Macrococcus caseolyticus

Scientific classification
- Domain: Bacteria
- Kingdom: Bacillati
- Phylum: Bacillota
- Class: Bacilli
- Order: Bacillales
- Family: Staphylococcaceae
- Genus: Macrococcus
- Species: M. caseolyticus
- Binomial name: Macrococcus caseolyticus Kloos et al., 1998

= Macrococcus caseolyticus =

- Genus: Macrococcus
- Species: caseolyticus
- Authority: Kloos et al., 1998

Species of bacterium

Macrococcus caseolyticus is a nonmotile, gram-positive cocci bacteria of the genus Macrococcus. They typically occur singly in pairs or short chains and clusters.

M. caseolyticus are the most studied species in the genus Macrococcus. They have been used in the process of creating fermented foods, helping to develop flavor and aroma. They are commonly used as starter cultures in fermentation.

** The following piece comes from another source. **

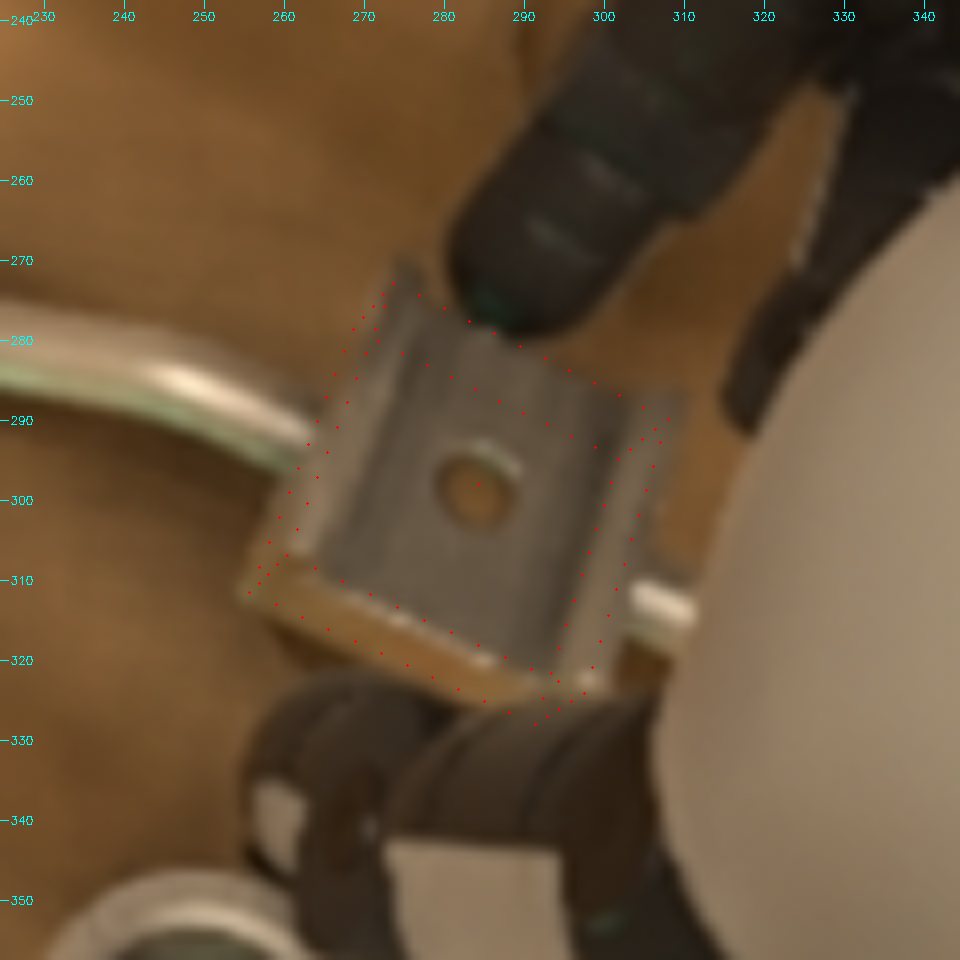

They are nonpathogenic or opportunistic pathogens. Studies have shown that M. caseolyticus has genes associated with resistance to methicillin and other antibiotics in M. caseolytics and these resistance genes could be transferred into other bacteria in food, typically staphylococcal species.

M. caseolyticus is phylogenetically related to Staphylococcus. It has a small chromosome of 2.1 MB and 8 plasmids.